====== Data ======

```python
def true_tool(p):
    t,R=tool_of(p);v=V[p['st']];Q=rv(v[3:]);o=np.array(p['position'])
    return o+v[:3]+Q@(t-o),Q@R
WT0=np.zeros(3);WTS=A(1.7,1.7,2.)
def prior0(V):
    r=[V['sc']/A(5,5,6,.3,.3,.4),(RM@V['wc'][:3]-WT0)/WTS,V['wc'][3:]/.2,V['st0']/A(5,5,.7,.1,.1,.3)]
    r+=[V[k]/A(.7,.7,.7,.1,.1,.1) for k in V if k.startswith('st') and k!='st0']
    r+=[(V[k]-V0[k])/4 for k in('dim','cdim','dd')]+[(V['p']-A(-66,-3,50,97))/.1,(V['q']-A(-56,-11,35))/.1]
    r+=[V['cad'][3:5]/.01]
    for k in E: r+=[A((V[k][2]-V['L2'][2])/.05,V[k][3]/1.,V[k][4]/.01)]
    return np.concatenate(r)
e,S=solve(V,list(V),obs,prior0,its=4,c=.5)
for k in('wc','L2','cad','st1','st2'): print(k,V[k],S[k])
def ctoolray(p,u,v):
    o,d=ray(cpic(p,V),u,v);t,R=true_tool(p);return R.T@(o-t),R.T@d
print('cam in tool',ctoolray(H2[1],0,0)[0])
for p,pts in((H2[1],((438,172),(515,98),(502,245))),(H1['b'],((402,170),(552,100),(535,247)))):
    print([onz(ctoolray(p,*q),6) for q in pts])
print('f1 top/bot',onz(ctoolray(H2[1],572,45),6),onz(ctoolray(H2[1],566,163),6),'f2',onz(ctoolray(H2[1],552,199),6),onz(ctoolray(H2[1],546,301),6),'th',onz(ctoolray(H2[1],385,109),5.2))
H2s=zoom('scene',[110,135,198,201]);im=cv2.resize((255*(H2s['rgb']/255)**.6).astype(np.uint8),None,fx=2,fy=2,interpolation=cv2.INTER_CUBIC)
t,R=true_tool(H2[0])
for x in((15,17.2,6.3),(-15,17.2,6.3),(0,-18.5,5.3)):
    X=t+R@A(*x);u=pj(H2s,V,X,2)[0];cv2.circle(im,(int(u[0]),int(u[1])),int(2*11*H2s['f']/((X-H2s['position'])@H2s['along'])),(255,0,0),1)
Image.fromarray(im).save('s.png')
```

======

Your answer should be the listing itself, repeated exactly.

```python
def true_tool(p):
    t,R=tool_of(p);v=V[p['st']];Q=rv(v[3:]);o=np.array(p['position'])
    return o+v[:3]+Q@(t-o),Q@R
WT0=np.zeros(3);WTS=A(1.7,1.7,2.)
def prior0(V):
    r=[V['sc']/A(5,5,6,.3,.3,.4),(RM@V['wc'][:3]-WT0)/WTS,V['wc'][3:]/.2,V['st0']/A(5,5,.7,.1,.1,.3)]
    r+=[V[k]/A(.7,.7,.7,.1,.1,.1) for k in V if k.startswith('st') and k!='st0']
    r+=[(V[k]-V0[k])/4 for k in('dim','cdim','dd')]+[(V['p']-A(-66,-3,50,97))/.1,(V['q']-A(-56,-11,35))/.1]
    r+=[V['cad'][3:5]/.01]
    for k in E: r+=[A((V[k][2]-V['L2'][2])/.05,V[k][3]/1.,V[k][4]/.01)]
    return np.concatenate(r)
e,S=solve(V,list(V),obs,prior0,its=4,c=.5)
for k in('wc','L2','cad','st1','st2'): print(k,V[k],S[k])
def ctoolray(p,u,v):
    o,d=ray(cpic(p,V),u,v);t,R=true_tool(p);return R.T@(o-t),R.T@d
print('cam in tool',ctoolray(H2[1],0,0)[0])
for p,pts in((H2[1],((438,172),(515,98),(502,245))),(H1['b'],((402,170),(552,100),(535,247)))):
    print([onz(ctoolray(p,*q),6) for q in pts])
print('f1 top/bot',onz(ctoolray(H2[1],572,45),6),onz(ctoolray(H2[1],566,163),6),'f2',onz(ctoolray(H2[1],552,199),6),onz(ctoolray(H2[1],546,301),6),'th',onz(ctoolray(H2[1],385,109),5.2))
H2s=zoom('scene',[110,135,198,201]);im=cv2.resize((255*(H2s['rgb']/255)**.6).astype(np.uint8),None,fx=2,fy=2,interpolation=cv2.INTER_CUBIC)
t,R=true_tool(H2[0])
for x in((15,17.2,6.3),(-15,17.2,6.3),(0,-18.5,5.3)):
    X=t+R@A(*x);u=pj(H2s,V,X,2)[0];cv2.circle(im,(int(u[0]),int(u[1])),int(2*11*H2s['f']/((X-H2s['position'])@H2s['along'])),(255,0,0),1)
Image.fromarray(im).save('s.png')
```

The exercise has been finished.